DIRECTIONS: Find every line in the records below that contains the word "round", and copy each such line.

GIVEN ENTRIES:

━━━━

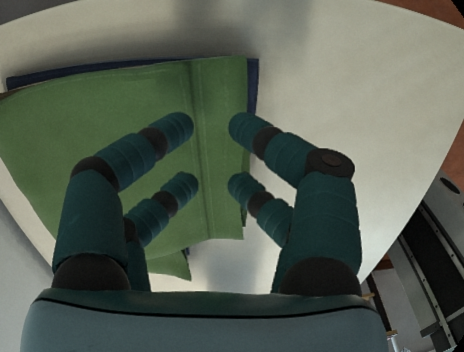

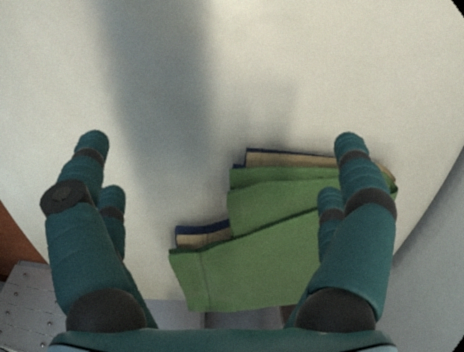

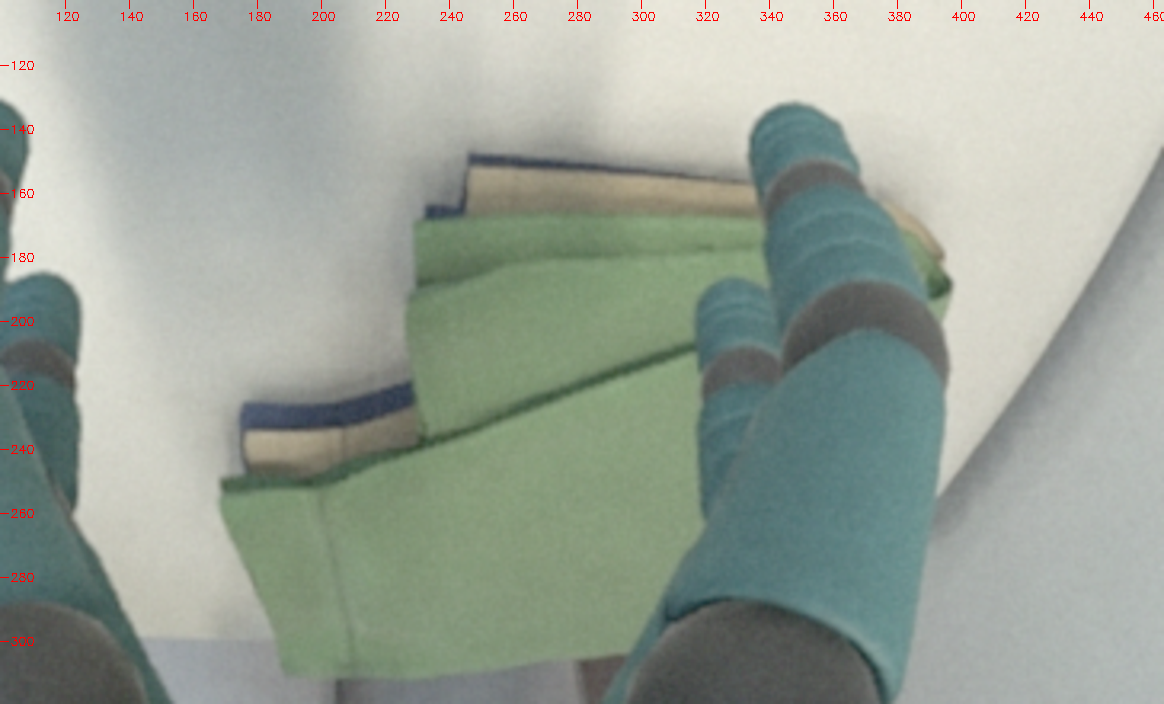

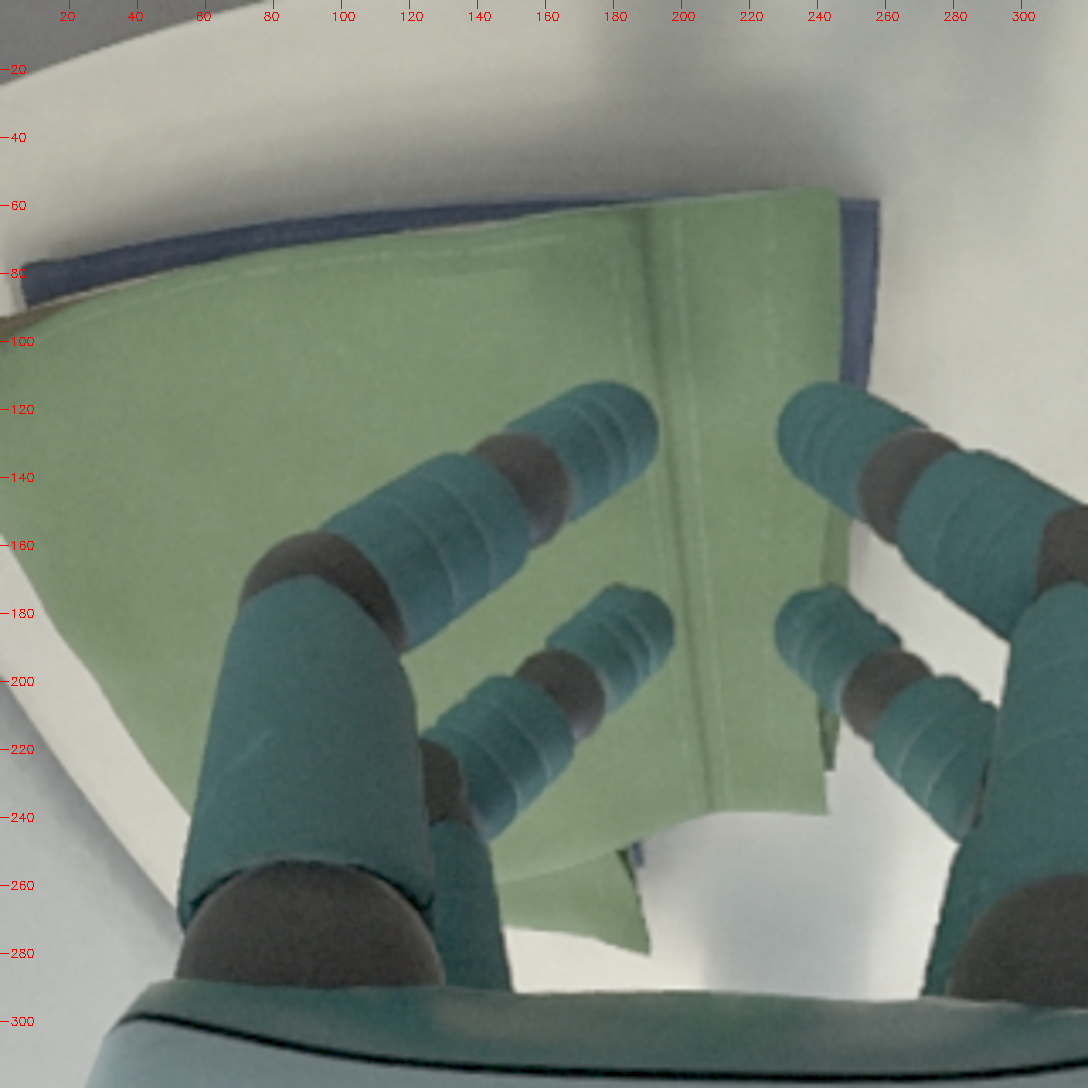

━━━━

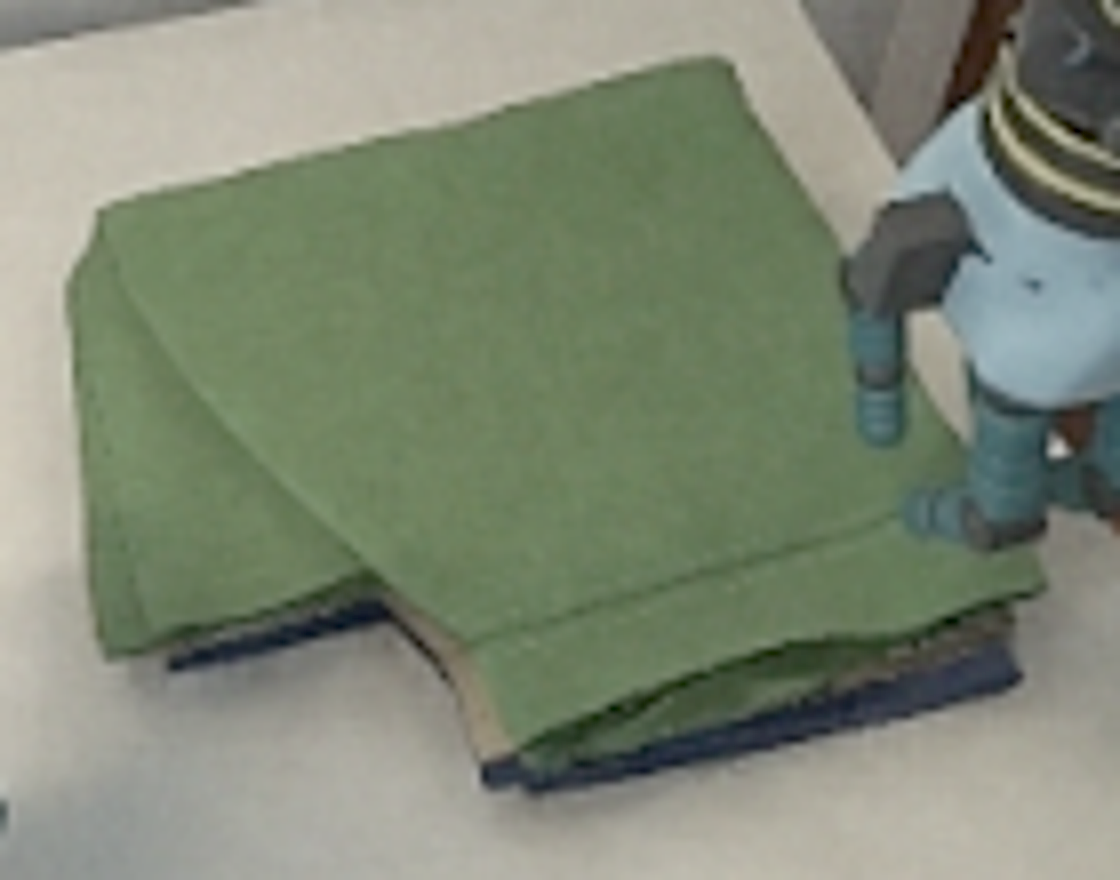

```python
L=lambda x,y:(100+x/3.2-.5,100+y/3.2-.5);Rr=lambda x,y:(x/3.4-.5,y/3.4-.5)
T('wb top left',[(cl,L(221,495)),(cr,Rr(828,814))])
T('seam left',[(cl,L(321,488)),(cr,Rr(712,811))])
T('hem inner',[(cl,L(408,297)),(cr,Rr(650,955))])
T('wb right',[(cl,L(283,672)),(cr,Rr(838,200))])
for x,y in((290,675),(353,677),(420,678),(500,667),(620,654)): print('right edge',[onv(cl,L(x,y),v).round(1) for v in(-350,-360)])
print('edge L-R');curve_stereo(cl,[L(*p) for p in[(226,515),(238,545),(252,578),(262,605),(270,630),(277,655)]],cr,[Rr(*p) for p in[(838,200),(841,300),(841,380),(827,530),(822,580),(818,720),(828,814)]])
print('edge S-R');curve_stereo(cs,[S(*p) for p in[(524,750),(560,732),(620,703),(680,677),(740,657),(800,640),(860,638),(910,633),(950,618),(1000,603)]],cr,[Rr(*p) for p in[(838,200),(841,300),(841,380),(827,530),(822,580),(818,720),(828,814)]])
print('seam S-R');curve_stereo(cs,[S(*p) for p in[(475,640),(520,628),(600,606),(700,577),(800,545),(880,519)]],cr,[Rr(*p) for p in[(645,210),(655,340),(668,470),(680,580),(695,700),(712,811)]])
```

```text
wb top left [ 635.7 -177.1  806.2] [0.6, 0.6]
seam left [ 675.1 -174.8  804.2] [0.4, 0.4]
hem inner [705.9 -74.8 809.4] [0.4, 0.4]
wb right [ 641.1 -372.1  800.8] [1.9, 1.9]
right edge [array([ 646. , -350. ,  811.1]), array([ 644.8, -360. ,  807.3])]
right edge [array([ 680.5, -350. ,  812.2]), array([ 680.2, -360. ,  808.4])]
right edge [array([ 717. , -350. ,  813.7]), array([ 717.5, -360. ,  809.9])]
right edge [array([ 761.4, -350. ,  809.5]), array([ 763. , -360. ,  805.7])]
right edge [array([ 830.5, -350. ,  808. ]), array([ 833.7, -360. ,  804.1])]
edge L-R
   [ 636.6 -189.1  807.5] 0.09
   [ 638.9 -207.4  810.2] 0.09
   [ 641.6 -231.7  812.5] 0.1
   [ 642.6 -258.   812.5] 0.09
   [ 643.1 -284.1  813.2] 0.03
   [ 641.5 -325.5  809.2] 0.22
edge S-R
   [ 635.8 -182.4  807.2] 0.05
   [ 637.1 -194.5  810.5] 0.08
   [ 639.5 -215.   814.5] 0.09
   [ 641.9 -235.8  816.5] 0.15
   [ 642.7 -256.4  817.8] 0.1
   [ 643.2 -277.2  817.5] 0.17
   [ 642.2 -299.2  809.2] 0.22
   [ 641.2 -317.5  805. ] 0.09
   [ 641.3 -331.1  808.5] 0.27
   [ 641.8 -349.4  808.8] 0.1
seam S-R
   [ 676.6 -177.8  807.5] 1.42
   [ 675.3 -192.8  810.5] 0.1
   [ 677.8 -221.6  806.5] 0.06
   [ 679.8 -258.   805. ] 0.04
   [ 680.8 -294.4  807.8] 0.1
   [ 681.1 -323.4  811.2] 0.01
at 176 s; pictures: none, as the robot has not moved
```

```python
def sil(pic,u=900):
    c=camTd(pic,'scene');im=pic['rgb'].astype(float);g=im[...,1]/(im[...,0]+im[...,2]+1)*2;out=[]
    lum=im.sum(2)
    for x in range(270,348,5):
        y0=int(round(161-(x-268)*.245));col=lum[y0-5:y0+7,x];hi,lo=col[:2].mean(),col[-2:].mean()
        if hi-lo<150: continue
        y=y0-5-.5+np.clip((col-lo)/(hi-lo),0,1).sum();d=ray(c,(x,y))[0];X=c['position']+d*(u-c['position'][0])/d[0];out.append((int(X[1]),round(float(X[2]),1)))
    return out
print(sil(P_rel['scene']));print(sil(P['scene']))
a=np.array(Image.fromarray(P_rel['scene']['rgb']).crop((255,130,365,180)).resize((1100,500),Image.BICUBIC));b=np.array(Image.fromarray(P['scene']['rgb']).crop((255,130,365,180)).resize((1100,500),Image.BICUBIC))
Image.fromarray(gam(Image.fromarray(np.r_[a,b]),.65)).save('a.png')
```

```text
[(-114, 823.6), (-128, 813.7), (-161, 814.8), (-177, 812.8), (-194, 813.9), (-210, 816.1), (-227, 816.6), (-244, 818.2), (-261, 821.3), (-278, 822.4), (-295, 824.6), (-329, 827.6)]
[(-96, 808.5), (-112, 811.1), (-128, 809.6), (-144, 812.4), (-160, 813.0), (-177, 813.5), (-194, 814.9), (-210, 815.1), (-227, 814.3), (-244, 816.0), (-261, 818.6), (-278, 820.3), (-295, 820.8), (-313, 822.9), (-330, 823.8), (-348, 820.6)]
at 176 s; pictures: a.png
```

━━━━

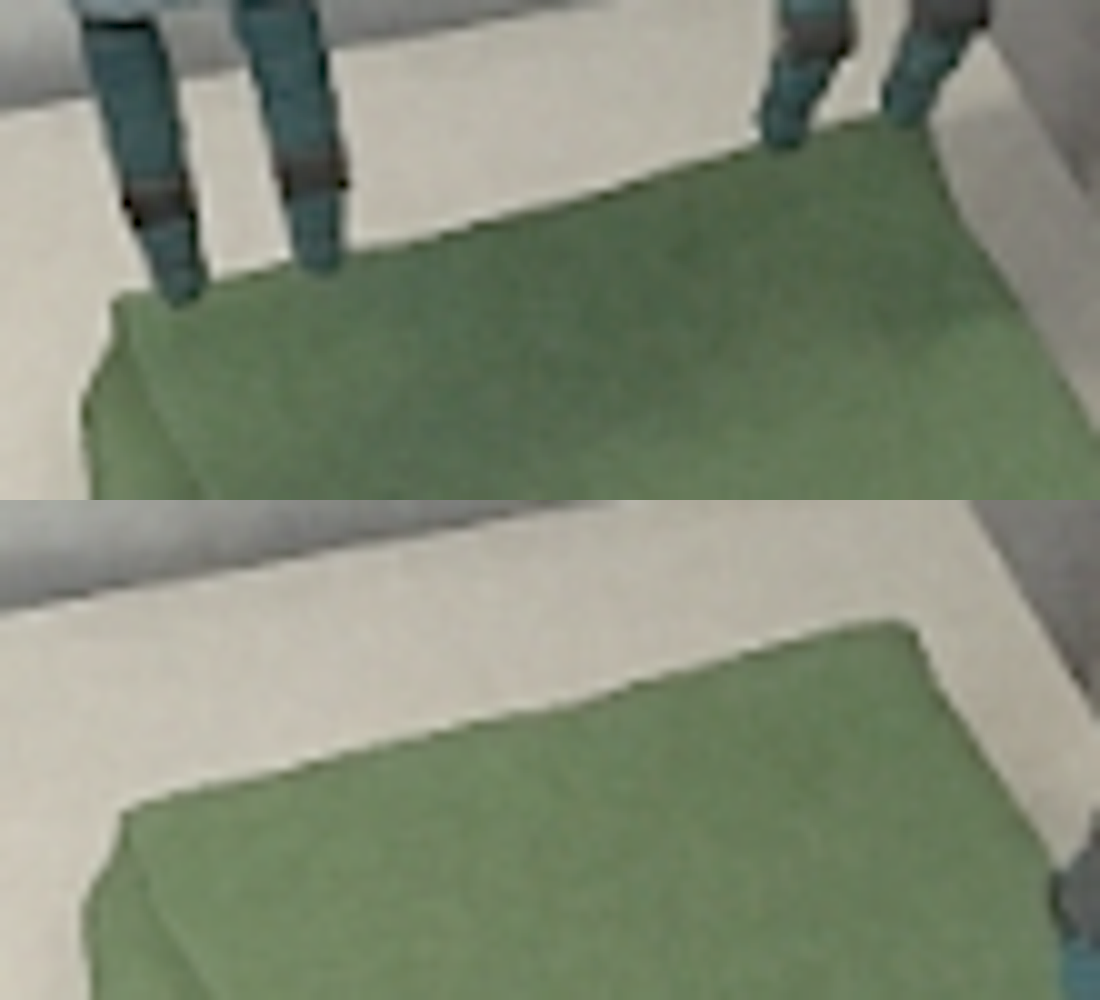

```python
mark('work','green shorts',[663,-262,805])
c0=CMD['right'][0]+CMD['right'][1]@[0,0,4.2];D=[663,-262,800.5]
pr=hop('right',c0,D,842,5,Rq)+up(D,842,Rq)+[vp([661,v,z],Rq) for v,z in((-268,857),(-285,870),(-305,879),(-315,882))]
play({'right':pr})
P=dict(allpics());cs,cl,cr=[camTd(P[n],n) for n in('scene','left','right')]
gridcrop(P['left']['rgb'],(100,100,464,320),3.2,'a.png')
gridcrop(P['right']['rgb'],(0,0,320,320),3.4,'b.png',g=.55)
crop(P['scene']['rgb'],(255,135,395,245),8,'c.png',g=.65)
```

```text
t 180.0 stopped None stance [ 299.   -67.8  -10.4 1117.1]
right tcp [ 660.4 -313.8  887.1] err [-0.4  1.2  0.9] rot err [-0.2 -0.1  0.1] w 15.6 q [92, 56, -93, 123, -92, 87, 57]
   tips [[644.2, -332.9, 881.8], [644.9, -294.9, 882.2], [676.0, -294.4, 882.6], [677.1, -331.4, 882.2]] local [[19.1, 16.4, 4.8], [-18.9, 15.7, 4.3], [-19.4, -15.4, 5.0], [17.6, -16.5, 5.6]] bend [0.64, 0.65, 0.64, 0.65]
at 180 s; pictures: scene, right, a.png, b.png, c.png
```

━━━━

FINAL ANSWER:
for x,y in((290,675),(353,677),(420,678),(500,667),(620,654)): print('right edge',[onv(cl,L(x,y),v).round(1) for v in(-350,-360)])
        y0=int(round(161-(x-268)*.245));col=lum[y0-5:y0+7,x];hi,lo=col[:2].mean(),col[-2:].mean()
        y=y0-5-.5+np.clip((col-lo)/(hi-lo),0,1).sum();d=ray(c,(x,y))[0];X=c['position']+d*(u-c['position'][0])/d[0];out.append((int(X[1]),round(float(X[2]),1)))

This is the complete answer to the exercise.